Já há uns dias que andava para alinhavar estas notas sobre as revistas, e hoje estava a ler a entrevista que a revista Ler fez a Eduardo Lourenço, e eis senão o Paulo Coelho entra na conversa. Passo a citar:

«O Paulo Coelho começa por ser uma pessoa que um sujeito que se preza não lê. Não quer saber do Paulo Coelho para nada. Mas o fenómeno Paulo Coelho é verdadeiramente espantoso. É uma reciclagem de coisas simples.»

E mais à frente:

«É uma literatura de um optimismo beato, em todos os sentidos da palavra. Ele descobriu que havia aqui uma carência. Com essa ingenuidade – ou falsa ingenuidade – da visão do Paulo Coelho as pessoas encontram-se nessa espécie de paraíso portátil e de receitas de salvação, quando as receitas de salvação das grandes religiões capotaram. Ele oferece-lhes um sucedâneo da essência de todas essas coisas, mas em versão light.»

Sempre senti uma enorme embirração em relação ao Paulo Coelho. Não por ele ser light ou fácil, mas precisamente porque acho que os seus livros são uma vigarice, tal como as seitas que pulularam por aí no final do milénio passado. Receitas fáceis e inúteis (quando não mesmo prejudiciais) para quem não consegue conviver com o vazio dos tempos.

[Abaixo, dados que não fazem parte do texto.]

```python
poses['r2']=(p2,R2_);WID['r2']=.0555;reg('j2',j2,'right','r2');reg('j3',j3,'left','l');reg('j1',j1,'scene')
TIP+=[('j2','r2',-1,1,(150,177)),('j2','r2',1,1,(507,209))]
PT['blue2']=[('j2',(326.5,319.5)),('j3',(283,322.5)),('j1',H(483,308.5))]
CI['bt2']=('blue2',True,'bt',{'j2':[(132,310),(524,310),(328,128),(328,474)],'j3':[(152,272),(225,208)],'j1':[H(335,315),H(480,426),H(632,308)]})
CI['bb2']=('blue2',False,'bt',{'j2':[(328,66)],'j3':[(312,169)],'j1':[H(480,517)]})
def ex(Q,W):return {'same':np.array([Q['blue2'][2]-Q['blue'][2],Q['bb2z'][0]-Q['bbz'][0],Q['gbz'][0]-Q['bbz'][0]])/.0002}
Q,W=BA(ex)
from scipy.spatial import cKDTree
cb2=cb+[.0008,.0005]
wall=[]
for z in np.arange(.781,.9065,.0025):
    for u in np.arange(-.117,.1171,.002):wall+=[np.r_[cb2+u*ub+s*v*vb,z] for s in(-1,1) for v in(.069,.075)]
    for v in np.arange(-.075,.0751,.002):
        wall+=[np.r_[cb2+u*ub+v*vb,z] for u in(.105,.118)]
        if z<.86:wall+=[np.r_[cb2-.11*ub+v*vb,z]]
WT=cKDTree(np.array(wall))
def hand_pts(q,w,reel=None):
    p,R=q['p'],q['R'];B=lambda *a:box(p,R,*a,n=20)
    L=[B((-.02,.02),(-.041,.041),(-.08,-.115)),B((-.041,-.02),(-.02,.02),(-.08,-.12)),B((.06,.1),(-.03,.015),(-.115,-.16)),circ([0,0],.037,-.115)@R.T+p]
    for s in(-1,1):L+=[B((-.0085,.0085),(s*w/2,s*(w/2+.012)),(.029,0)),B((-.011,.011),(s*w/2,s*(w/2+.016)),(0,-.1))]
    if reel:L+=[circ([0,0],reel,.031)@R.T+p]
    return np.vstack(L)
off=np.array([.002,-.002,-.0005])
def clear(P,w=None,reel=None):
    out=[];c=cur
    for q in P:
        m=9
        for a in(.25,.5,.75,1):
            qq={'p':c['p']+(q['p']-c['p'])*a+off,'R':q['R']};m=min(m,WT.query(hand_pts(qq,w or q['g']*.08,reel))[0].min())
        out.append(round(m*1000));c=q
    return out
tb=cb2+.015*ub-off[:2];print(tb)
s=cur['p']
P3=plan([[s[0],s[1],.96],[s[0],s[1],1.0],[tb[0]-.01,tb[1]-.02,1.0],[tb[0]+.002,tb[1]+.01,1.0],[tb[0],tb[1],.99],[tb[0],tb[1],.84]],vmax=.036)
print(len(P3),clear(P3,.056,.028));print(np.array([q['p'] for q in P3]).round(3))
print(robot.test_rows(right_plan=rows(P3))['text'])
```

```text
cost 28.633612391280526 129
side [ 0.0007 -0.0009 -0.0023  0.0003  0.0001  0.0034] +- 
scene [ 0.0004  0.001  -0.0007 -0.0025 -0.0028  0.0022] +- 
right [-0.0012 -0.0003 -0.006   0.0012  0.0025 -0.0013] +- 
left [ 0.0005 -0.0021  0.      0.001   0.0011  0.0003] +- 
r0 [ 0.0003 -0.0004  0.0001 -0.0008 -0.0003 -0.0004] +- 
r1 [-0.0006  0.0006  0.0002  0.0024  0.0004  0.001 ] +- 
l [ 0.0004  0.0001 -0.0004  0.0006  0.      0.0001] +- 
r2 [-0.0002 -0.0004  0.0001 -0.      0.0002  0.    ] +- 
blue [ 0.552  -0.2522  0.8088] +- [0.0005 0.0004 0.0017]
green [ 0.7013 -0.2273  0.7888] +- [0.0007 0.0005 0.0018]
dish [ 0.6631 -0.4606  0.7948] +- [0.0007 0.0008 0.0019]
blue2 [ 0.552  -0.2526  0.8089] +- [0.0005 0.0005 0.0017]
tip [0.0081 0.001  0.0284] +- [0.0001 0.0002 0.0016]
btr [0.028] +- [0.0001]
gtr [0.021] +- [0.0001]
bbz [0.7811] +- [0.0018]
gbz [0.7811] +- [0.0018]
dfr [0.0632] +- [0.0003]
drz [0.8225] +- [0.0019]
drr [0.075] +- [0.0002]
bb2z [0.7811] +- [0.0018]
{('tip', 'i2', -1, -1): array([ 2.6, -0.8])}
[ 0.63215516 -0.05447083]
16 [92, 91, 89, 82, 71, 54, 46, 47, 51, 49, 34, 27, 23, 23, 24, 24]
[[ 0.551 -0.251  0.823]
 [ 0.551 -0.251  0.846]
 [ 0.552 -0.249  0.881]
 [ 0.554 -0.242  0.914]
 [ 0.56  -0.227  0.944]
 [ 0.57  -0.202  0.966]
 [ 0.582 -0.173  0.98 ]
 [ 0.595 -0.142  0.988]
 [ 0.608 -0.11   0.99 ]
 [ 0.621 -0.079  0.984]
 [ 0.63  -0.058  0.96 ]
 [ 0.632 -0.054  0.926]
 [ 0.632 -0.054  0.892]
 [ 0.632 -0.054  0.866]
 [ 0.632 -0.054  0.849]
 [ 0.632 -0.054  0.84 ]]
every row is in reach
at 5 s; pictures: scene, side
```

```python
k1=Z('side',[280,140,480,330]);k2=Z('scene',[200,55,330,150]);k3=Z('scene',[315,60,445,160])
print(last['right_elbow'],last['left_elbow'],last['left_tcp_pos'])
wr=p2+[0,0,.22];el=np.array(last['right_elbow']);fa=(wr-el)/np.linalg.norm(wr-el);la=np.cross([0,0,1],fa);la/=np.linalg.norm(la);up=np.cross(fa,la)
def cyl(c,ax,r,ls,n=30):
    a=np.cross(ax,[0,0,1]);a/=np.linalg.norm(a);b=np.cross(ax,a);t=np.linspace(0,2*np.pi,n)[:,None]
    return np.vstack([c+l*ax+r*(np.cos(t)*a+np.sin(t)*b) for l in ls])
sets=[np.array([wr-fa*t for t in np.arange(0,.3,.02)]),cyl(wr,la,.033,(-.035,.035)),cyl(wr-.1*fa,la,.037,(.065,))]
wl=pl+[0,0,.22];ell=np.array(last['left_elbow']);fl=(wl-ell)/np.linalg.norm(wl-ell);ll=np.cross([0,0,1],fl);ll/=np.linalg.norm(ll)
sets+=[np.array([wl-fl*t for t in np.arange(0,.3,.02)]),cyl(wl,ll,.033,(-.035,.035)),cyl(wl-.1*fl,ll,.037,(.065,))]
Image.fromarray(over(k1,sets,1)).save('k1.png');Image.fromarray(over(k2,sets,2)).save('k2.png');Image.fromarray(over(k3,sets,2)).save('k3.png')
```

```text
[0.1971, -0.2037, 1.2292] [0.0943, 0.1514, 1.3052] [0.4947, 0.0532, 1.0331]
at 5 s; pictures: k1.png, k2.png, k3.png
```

Mas o Eduardo Lourenço, que sabe destas coisas infinitamente mais do que eu, dá-me logo a seguir uma lição de humildade, ao dizer: «Mas em si essa literatura não me merece desprezo». Caramba, isto de um tipo que é considerado o grande pensador português do nosso tempo, e que alicerçou o fundamental da sua obra na leitura dos grandes escritores portugueses, sobretudo de Pessoa. Isso mesmo. O tipo que nos descodificou o Pessoa, e que faz um diagnóstico tão lapidar do fenómeno Paulo Coelho, a afirmar que esse tipo de literatura fácil não lhe merece desprezo.